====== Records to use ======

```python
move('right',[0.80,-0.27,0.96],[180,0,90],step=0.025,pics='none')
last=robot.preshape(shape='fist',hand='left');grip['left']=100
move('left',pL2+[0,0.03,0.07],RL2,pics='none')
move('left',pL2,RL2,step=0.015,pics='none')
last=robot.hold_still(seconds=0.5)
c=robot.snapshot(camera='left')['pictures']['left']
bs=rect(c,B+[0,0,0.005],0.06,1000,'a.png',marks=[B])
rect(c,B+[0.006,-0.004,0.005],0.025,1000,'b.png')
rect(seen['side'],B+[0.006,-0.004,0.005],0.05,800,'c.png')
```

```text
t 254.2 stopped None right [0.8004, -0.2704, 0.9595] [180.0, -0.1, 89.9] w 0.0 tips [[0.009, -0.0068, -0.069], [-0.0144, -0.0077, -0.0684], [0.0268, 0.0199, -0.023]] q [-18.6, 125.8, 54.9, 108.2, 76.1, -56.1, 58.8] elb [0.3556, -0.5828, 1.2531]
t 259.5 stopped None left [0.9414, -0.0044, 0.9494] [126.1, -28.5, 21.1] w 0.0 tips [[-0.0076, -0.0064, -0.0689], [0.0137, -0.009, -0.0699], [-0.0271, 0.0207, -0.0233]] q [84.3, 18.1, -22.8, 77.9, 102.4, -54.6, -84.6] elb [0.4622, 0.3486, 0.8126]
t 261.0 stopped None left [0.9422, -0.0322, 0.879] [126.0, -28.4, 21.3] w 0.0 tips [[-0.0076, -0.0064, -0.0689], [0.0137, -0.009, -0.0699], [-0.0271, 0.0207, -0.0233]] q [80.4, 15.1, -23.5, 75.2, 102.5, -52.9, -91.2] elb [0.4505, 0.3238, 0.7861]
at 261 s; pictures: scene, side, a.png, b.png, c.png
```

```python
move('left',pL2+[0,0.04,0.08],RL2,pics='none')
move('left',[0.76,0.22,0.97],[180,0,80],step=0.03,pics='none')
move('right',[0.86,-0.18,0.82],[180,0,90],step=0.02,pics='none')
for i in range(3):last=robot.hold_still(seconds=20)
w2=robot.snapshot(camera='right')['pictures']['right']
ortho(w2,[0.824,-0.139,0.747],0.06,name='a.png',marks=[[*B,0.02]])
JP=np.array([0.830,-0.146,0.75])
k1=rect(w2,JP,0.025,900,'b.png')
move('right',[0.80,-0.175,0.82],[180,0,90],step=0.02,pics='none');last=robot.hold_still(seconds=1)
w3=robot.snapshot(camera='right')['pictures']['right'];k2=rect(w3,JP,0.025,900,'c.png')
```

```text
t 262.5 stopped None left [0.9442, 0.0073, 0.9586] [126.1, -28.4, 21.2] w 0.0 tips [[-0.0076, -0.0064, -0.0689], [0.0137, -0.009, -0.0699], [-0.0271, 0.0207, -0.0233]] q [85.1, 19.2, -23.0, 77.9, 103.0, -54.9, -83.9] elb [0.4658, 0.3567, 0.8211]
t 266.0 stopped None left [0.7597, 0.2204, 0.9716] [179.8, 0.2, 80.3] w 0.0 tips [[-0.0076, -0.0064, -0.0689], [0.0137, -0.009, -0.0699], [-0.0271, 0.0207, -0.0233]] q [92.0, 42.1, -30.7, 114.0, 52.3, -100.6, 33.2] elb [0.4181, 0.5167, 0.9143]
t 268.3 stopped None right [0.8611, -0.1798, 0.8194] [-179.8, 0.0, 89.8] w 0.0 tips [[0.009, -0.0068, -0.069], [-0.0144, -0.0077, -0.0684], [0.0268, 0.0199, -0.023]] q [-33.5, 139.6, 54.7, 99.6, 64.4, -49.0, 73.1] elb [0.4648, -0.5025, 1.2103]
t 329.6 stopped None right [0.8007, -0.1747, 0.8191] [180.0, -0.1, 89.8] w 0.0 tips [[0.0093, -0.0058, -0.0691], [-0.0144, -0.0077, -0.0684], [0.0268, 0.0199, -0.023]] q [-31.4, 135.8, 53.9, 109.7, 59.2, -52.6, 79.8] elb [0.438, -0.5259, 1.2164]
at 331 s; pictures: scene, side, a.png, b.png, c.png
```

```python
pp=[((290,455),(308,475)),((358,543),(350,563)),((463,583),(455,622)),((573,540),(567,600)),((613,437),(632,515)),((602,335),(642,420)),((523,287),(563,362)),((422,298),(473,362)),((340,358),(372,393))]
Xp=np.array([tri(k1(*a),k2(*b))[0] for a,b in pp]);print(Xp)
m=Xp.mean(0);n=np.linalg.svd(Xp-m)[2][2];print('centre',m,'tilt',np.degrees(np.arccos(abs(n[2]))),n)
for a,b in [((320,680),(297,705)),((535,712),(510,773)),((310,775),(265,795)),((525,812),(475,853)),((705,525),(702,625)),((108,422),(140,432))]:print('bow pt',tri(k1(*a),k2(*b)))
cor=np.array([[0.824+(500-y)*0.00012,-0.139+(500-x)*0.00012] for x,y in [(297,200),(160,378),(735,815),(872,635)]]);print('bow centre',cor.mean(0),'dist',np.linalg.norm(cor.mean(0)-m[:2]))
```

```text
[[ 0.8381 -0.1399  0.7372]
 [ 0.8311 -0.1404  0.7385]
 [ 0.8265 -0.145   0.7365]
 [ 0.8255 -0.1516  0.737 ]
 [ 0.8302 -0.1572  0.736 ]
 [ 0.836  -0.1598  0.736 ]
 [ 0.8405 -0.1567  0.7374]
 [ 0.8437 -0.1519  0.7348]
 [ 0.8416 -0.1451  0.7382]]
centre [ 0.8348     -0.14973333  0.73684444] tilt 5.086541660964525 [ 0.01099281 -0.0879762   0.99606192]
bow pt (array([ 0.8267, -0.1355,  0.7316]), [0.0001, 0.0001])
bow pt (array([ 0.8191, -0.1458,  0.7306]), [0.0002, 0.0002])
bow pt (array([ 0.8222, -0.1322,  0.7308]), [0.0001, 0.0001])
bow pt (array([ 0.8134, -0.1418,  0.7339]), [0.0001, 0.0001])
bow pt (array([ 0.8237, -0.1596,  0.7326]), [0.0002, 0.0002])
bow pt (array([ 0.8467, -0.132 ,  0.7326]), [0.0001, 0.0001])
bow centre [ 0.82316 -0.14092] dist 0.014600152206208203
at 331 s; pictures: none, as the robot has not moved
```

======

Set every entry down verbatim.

```python
move('right',[0.80,-0.27,0.96],[180,0,90],step=0.025,pics='none')
last=robot.preshape(shape='fist',hand='left');grip['left']=100
move('left',pL2+[0,0.03,0.07],RL2,pics='none')
move('left',pL2,RL2,step=0.015,pics='none')
last=robot.hold_still(seconds=0.5)
c=robot.snapshot(camera='left')['pictures']['left']
bs=rect(c,B+[0,0,0.005],0.06,1000,'a.png',marks=[B])
rect(c,B+[0.006,-0.004,0.005],0.025,1000,'b.png')
rect(seen['side'],B+[0.006,-0.004,0.005],0.05,800,'c.png')
```

```text
t 254.2 stopped None right [0.8004, -0.2704, 0.9595] [180.0, -0.1, 89.9] w 0.0 tips [[0.009, -0.0068, -0.069], [-0.0144, -0.0077, -0.0684], [0.0268, 0.0199, -0.023]] q [-18.6, 125.8, 54.9, 108.2, 76.1, -56.1, 58.8] elb [0.3556, -0.5828, 1.2531]
t 259.5 stopped None left [0.9414, -0.0044, 0.9494] [126.1, -28.5, 21.1] w 0.0 tips [[-0.0076, -0.0064, -0.0689], [0.0137, -0.009, -0.0699], [-0.0271, 0.0207, -0.0233]] q [84.3, 18.1, -22.8, 77.9, 102.4, -54.6, -84.6] elb [0.4622, 0.3486, 0.8126]
t 261.0 stopped None left [0.9422, -0.0322, 0.879] [126.0, -28.4, 21.3] w 0.0 tips [[-0.0076, -0.0064, -0.0689], [0.0137, -0.009, -0.0699], [-0.0271, 0.0207, -0.0233]] q [80.4, 15.1, -23.5, 75.2, 102.5, -52.9, -91.2] elb [0.4505, 0.3238, 0.7861]
at 261 s; pictures: scene, side, a.png, b.png, c.png
```

```python
move('left',pL2+[0,0.04,0.08],RL2,pics='none')
move('left',[0.76,0.22,0.97],[180,0,80],step=0.03,pics='none')
move('right',[0.86,-0.18,0.82],[180,0,90],step=0.02,pics='none')
for i in range(3):last=robot.hold_still(seconds=20)
w2=robot.snapshot(camera='right')['pictures']['right']
ortho(w2,[0.824,-0.139,0.747],0.06,name='a.png',marks=[[*B,0.02]])
JP=np.array([0.830,-0.146,0.75])
k1=rect(w2,JP,0.025,900,'b.png')
move('right',[0.80,-0.175,0.82],[180,0,90],step=0.02,pics='none');last=robot.hold_still(seconds=1)
w3=robot.snapshot(camera='right')['pictures']['right'];k2=rect(w3,JP,0.025,900,'c.png')
```

```text
t 262.5 stopped None left [0.9442, 0.0073, 0.9586] [126.1, -28.4, 21.2] w 0.0 tips [[-0.0076, -0.0064, -0.0689], [0.0137, -0.009, -0.0699], [-0.0271, 0.0207, -0.0233]] q [85.1, 19.2, -23.0, 77.9, 103.0, -54.9, -83.9] elb [0.4658, 0.3567, 0.8211]
t 266.0 stopped None left [0.7597, 0.2204, 0.9716] [179.8, 0.2, 80.3] w 0.0 tips [[-0.0076, -0.0064, -0.0689], [0.0137, -0.009, -0.0699], [-0.0271, 0.0207, -0.0233]] q [92.0, 42.1, -30.7, 114.0, 52.3, -100.6, 33.2] elb [0.4181, 0.5167, 0.9143]
t 268.3 stopped None right [0.8611, -0.1798, 0.8194] [-179.8, 0.0, 89.8] w 0.0 tips [[0.009, -0.0068, -0.069], [-0.0144, -0.0077, -0.0684], [0.0268, 0.0199, -0.023]] q [-33.5, 139.6, 54.7, 99.6, 64.4, -49.0, 73.1] elb [0.4648, -0.5025, 1.2103]
t 329.6 stopped None right [0.8007, -0.1747, 0.8191] [180.0, -0.1, 89.8] w 0.0 tips [[0.0093, -0.0058, -0.0691], [-0.0144, -0.0077, -0.0684], [0.0268, 0.0199, -0.023]] q [-31.4, 135.8, 53.9, 109.7, 59.2, -52.6, 79.8] elb [0.438, -0.5259, 1.2164]
at 331 s; pictures: scene, side, a.png, b.png, c.png
```

```python
pp=[((290,455),(308,475)),((358,543),(350,563)),((463,583),(455,622)),((573,540),(567,600)),((613,437),(632,515)),((602,335),(642,420)),((523,287),(563,362)),((422,298),(473,362)),((340,358),(372,393))]
Xp=np.array([tri(k1(*a),k2(*b))[0] for a,b in pp]);print(Xp)
m=Xp.mean(0);n=np.linalg.svd(Xp-m)[2][2];print('centre',m,'tilt',np.degrees(np.arccos(abs(n[2]))),n)
for a,b in [((320,680),(297,705)),((535,712),(510,773)),((310,775),(265,795)),((525,812),(475,853)),((705,525),(702,625)),((108,422),(140,432))]:print('bow pt',tri(k1(*a),k2(*b)))
cor=np.array([[0.824+(500-y)*0.00012,-0.139+(500-x)*0.00012] for x,y in [(297,200),(160,378),(735,815),(872,635)]]);print('bow centre',cor.mean(0),'dist',np.linalg.norm(cor.mean(0)-m[:2]))
```

```text
[[ 0.8381 -0.1399  0.7372]
 [ 0.8311 -0.1404  0.7385]
 [ 0.8265 -0.145   0.7365]
 [ 0.8255 -0.1516  0.737 ]
 [ 0.8302 -0.1572  0.736 ]
 [ 0.836  -0.1598  0.736 ]
 [ 0.8405 -0.1567  0.7374]
 [ 0.8437 -0.1519  0.7348]
 [ 0.8416 -0.1451  0.7382]]
centre [ 0.8348     -0.14973333  0.73684444] tilt 5.086541660964525 [ 0.01099281 -0.0879762   0.99606192]
bow pt (array([ 0.8267, -0.1355,  0.7316]), [0.0001, 0.0001])
bow pt (array([ 0.8191, -0.1458,  0.7306]), [0.0002, 0.0002])
bow pt (array([ 0.8222, -0.1322,  0.7308]), [0.0001, 0.0001])
bow pt (array([ 0.8134, -0.1418,  0.7339]), [0.0001, 0.0001])
bow pt (array([ 0.8237, -0.1596,  0.7326]), [0.0002, 0.0002])
bow pt (array([ 0.8467, -0.132 ,  0.7326]), [0.0001, 0.0001])
bow centre [ 0.82316 -0.14092] dist 0.014600152206208203
at 331 s; pictures: none, as the robot has not moved
```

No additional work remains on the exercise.